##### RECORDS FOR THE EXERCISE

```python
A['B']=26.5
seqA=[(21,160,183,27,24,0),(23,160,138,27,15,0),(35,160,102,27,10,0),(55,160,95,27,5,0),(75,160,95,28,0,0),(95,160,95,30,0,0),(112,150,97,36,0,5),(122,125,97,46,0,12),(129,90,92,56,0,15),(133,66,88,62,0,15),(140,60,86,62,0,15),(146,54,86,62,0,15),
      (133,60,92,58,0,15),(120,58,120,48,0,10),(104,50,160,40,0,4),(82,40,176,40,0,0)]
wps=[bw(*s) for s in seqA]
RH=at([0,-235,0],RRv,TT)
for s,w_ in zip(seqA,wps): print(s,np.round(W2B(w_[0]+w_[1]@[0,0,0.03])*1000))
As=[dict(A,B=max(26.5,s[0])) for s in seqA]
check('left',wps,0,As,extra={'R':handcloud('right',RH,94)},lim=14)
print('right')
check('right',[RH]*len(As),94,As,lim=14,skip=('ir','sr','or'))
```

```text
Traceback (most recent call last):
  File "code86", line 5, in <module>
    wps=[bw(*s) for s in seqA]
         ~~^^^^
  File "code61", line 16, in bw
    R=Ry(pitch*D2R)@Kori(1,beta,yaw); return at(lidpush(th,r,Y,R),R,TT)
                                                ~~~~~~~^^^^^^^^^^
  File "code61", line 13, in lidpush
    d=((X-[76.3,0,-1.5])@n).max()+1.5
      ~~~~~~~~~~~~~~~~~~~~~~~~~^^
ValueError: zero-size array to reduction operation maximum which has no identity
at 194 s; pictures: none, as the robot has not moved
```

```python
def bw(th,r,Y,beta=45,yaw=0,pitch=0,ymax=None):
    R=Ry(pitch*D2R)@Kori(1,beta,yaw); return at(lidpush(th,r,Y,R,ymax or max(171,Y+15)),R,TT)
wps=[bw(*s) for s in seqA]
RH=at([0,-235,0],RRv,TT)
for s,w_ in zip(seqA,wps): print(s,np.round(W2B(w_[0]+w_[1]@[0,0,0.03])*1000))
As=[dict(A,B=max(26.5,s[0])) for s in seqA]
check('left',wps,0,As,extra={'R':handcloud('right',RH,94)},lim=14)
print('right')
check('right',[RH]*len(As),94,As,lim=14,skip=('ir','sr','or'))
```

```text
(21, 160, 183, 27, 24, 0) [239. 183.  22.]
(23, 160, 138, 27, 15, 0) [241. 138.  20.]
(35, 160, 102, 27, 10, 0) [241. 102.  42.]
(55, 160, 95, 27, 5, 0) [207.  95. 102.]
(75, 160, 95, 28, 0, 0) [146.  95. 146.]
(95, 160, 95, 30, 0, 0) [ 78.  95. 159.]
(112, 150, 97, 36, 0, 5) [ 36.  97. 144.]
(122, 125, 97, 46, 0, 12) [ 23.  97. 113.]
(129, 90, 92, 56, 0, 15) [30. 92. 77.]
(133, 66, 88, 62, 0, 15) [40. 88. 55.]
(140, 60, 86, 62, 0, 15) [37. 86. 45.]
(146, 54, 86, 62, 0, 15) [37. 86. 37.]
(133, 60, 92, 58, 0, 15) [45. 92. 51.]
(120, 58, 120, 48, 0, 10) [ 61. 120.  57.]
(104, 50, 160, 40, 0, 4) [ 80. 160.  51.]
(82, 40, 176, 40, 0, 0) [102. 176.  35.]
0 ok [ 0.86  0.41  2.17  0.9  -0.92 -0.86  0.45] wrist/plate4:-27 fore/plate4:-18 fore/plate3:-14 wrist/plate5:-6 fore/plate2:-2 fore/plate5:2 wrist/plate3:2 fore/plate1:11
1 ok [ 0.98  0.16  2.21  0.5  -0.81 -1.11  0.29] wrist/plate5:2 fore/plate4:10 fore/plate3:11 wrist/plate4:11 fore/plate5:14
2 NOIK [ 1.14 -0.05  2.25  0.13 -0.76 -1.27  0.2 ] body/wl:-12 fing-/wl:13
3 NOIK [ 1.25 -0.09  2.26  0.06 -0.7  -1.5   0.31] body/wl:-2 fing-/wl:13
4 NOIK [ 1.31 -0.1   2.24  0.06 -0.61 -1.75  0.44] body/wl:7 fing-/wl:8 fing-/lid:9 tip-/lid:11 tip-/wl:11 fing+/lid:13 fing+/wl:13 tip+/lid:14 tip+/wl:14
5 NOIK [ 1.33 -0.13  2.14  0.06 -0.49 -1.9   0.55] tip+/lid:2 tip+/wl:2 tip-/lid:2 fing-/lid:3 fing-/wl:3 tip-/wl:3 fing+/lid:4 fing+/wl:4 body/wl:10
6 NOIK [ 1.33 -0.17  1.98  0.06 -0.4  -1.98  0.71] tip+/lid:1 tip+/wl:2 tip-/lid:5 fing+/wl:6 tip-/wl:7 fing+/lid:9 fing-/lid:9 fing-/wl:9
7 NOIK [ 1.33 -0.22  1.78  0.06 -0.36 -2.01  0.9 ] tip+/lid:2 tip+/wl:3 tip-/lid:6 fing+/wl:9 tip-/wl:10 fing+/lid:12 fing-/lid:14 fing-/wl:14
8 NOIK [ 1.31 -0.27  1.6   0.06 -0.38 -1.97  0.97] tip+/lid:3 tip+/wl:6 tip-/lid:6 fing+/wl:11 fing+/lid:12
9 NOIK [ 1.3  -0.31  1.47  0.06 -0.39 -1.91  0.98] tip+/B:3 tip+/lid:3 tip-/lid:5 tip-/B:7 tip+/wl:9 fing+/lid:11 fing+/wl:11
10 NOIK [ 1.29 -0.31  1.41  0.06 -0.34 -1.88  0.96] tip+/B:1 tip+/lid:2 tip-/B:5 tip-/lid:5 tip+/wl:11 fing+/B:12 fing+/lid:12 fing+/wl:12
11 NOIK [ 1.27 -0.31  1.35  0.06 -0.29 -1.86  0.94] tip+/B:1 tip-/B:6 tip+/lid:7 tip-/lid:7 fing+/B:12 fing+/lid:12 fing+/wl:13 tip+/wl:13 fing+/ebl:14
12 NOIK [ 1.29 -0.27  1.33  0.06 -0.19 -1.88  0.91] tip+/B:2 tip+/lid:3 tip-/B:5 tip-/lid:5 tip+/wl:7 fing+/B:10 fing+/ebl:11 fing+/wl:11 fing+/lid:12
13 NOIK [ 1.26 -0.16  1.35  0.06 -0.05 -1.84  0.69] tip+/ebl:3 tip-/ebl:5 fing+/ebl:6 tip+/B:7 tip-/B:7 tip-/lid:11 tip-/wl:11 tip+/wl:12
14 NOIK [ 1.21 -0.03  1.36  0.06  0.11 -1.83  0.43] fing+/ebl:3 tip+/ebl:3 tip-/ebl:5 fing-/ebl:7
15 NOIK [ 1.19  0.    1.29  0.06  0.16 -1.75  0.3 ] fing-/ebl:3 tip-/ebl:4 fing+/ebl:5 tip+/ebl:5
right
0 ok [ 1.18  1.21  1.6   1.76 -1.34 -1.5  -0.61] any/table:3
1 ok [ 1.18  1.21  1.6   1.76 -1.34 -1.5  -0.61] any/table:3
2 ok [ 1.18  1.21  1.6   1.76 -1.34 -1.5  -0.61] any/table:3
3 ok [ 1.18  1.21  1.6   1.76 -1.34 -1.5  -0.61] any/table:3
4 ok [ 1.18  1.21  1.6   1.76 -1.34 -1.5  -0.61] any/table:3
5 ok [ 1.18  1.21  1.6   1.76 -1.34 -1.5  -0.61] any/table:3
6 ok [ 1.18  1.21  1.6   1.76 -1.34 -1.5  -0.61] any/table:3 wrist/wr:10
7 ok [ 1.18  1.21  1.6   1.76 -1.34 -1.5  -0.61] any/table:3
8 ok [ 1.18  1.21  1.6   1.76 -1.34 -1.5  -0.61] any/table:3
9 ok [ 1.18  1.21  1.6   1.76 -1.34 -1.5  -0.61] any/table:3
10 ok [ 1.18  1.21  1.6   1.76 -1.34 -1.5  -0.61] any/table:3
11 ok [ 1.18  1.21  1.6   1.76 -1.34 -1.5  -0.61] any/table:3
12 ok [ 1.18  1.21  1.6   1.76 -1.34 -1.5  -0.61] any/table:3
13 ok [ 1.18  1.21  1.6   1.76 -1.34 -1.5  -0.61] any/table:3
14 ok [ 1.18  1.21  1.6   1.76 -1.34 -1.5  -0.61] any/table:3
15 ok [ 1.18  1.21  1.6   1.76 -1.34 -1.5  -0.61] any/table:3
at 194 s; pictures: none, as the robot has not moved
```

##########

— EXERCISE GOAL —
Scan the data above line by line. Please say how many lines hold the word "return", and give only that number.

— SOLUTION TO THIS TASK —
2